Este artigo é o décimo segundo de uma sequência sobre dons proféticos, assunto que o autor vem pesquisando desde 2002 e compartilhando em muitos lugares.
Tudo aconteceu numa reunião com algumas pessoas do movimento de discipulado em Campinas SP. Uma brisa suave do Espírito Santo foi conduzindo todo o povo em oração e adoração e, quando olhei para uma irmã, que estava grávida, vi nitidamente a imagem de uma criança. Permaneci em oração perguntando a Deus o que significava aquilo, pois embora eu já houvesse recebido em outra circunstância uma visão semelhante, não podia achar que o significado seria sempre o mesmo. O Senhor me disse que estava levando aquela mulher até a sua infância e que começaria tudo de novo com ela, conduzindo-a por caminhos novos e seguros, curando suas feridas emocionais mais profundas. Mas eu não entendia bem esta mensagem (pois não conhecia sua vida particular nem o que aconteceu em sua juventude), e tudo parecia muito estranho para mim, pois tenho uma grande admiração por aquela irmã e seu esposo, os dois muito firmes em Deus. Ao ouvirem o que eu dizia, os olhos de ambos se encheram de lágrimas e expressaram certa ansiedade em confirmar tais palavras, exatamente as mesmas que Deus estava falando ao coração do casal naqueles dias. E eu continuei sem entender nada…
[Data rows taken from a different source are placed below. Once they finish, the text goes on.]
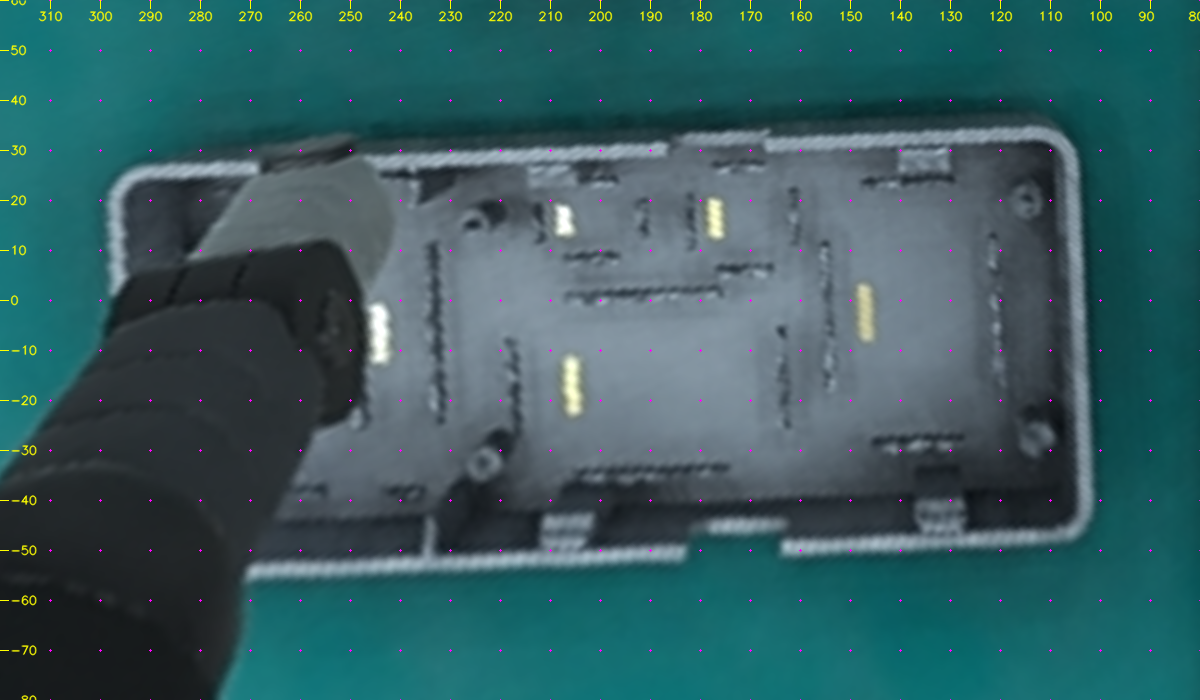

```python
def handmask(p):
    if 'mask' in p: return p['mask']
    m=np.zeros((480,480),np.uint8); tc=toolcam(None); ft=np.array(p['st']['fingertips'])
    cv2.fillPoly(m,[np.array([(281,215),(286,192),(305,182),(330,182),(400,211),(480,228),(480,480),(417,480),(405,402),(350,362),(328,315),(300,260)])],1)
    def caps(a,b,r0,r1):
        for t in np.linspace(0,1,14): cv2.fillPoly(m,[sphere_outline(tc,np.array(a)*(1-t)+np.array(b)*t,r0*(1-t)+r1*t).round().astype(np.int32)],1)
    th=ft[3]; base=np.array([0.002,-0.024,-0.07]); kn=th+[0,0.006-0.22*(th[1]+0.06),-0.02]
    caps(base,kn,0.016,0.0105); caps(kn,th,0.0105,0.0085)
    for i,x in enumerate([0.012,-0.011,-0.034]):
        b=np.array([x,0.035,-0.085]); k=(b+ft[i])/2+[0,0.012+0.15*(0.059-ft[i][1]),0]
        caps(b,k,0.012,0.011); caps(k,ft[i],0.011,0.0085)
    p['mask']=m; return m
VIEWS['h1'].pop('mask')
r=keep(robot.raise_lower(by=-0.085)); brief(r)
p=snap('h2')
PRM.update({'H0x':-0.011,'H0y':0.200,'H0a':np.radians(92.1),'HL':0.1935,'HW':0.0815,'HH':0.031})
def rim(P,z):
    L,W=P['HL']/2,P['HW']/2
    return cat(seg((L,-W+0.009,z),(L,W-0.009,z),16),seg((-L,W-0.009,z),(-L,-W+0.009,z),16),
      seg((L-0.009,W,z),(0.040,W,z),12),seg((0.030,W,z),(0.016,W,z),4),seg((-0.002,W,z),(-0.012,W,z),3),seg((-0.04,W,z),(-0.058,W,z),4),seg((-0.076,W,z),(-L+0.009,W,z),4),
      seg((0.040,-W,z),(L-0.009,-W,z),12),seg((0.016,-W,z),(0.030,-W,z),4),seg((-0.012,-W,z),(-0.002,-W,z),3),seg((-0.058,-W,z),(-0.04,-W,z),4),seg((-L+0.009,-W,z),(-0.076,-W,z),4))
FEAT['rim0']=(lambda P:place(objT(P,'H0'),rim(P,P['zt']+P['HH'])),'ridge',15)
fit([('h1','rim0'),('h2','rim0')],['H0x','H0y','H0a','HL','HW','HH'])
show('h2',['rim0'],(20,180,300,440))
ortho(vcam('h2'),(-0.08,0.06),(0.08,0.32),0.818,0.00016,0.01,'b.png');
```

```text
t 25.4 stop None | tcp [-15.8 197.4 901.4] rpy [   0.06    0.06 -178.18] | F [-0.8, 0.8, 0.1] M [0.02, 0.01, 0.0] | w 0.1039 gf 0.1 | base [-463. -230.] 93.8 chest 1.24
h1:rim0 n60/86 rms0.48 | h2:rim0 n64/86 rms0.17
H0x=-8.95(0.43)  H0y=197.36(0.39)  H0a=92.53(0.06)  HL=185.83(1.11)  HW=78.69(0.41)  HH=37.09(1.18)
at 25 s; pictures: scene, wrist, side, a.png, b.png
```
Estamos no 12º artigo e já aprendemos a reconhecer quando Deus está falando e a interpretar o que Ele está dizendo para podermos profetizar com eficiência. Outro fator importante a ser considerado, além de ouvir a voz de Deus e de interpretar a revelação, é saber como entregar a palavra profética, de modo que esta incumbência honre ao Senhor e ao Seu povo. Muitos erros também podem ocorrer nesta fase do processo de ministrar profeticamente.
A forma como uma palavra profética é entregue é tão importante quanto receber a revelação de Deus e interpretar os símbolos que fazem parte dela. Hoje em dia existe um costume profético de falar de forma imperativa, usando expressões como “meu servo”, “assim diz o Senhor” ou conjugar o verbo nas segundas pessoas, usando os pronomes “tu” e “vós”. Este hábito deve ser evitado se quisermos ser usados por Deus de forma abençoadora, pois coloca o profeta numa posição de destaque, o que é completamente inadequado ao ministério profético. Estas expressões eram usadas no Velho Testamento, quando os profetas tinham autoridade absoluta e falavam como se fossem o próprio Deus. A partir do Novo Testamento, e em nossos dias, as profecias precisam ser julgadas, examinadas, pois contêm uma parte divina, mas também um elemento humano. Também não podemos esquecer que o profeta é a parte menos importante do processo. Ele não deve trazer sobre si uma importância acima do que convém no processo de revelação (1 Co 8.2; 13.4; Gl 6.3). Deve acontecer com as profecias o mesmo que acontece quando uma moça recebe uma carta apaixonada e não para de pensar no rapaz que a enviou, sem nem se lembrar de quem a entregou. Deus e a pessoa que recebe a profecia são importantes no processo – o profeta faz apenas o papel do carteiro.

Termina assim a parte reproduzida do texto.